Typically, in an operating system, multiple processes run concurrently (all at the same time). Operating systems make every effort to isolate these processes from one another to ensure that processes running concurrently on a computer system do not interfere with each other’s operations and resources. Operating systems achieve process isolation through various means, which we will get into later. When processes are isolated from one another, it indicates that a process is typically not able to communicate with or access the memory of another process. However, threads within the same process are not isolated from each other. Threads within the process share memory and are able to communicate and collaborate using that shared memory.

What is spawn? In the context of threading, “spawn” typically refers to the creation of a new thread or process. The term is commonly used to describe the action of initiating a parallel or concurrent execution unit.

We will look at how threads are spawned in Rust and all the fundamental concepts surrounding them, such as how to safely share data between multiple threads.


Threads in Rust

Every program is made up of one or more threads. A thread is the smallest executable unit of a process. Threads enable us to split a program into multiple tasks, each executed in a separate thread. A program begins with exactly one thread, referred to as the “main thread”1. This main thread will execute our main function, and can be used to spawn more threads if necessary. In Rust, new threads2 are spawned using the thread::spawn function from the standard library (std module3). This thread::spawn function spawns a new native operating system thread, aka kernel-level thread (KLT).

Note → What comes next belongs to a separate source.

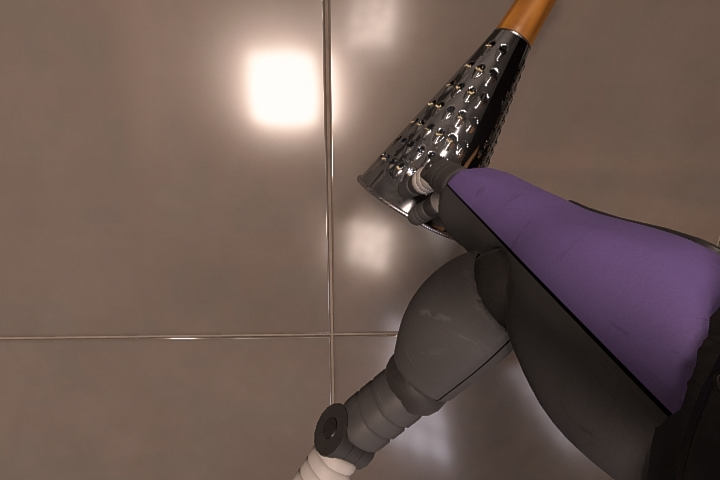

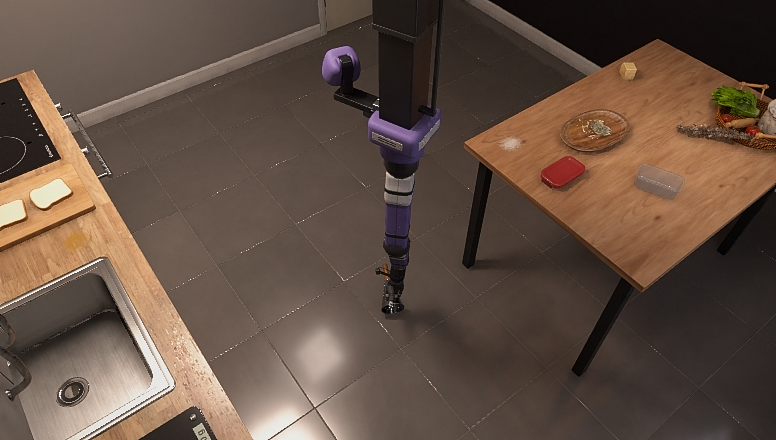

Consider the following example:

use std::thread;

fn main() {
    thread::spawn(f);
    thread::spawn(f);

    println!("Hello from the main thread.");
}

fn f() {
    println!("Hello from another thread!");

    let id = thread::current().id();
    println!("This is my thread id: {id:?}");
}

In the above code, the thread::spawn function takes a function as an argument. When we call thread::spawn function and pass a function name as an argument, we are essentially creating a new thread to execute the specified function concurrently. The function name is used as a way to define the code that will execute in the newly spawned thread. We spawn two threads in the above code that will both execute function f as their main function.

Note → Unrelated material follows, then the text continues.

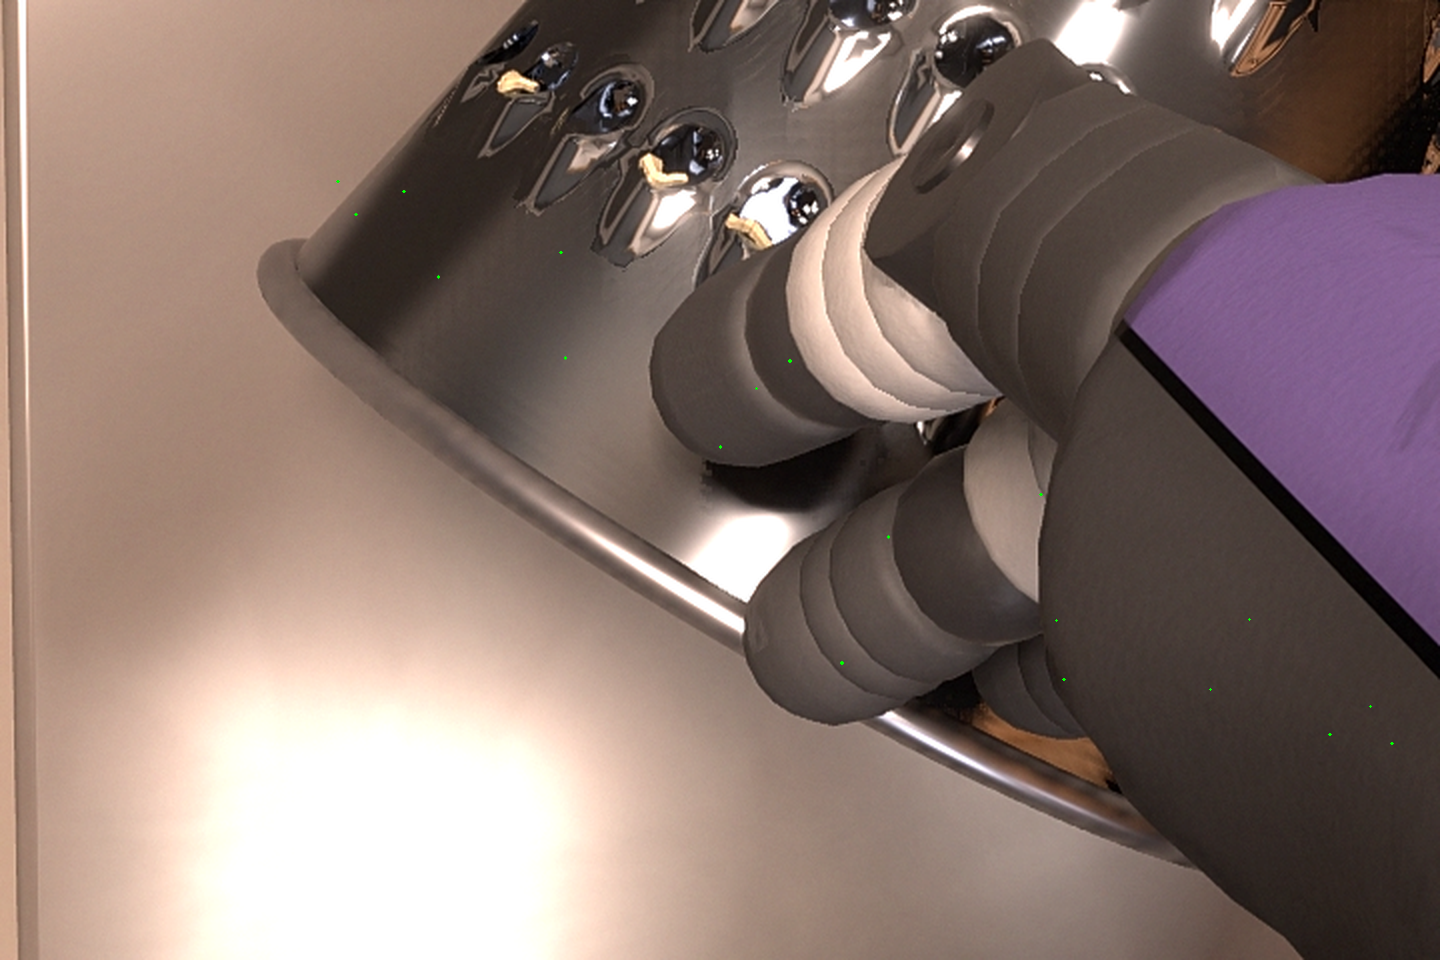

Thread ID: The Rust standard library assigns every thread a unique identifier and this identifier is accessible through Thread::id().

If we run our example above several times, we may observe that the output differs between executions. Unexpectedly, some of the output appears to be missing. Why does a portion of the output appear to be missing? Let’s look at what’s happening in this case. Here, the main thread completed the execution of the main function prior to the newly spawned threads completing the execution of their functions. When the main thread of a Rust program terminates, the entire program shuts down, even if other threads are still running. So how do we overcome this? It is straightforward: we need to set the main thread to wait until the completion of the execution of all spawned threads.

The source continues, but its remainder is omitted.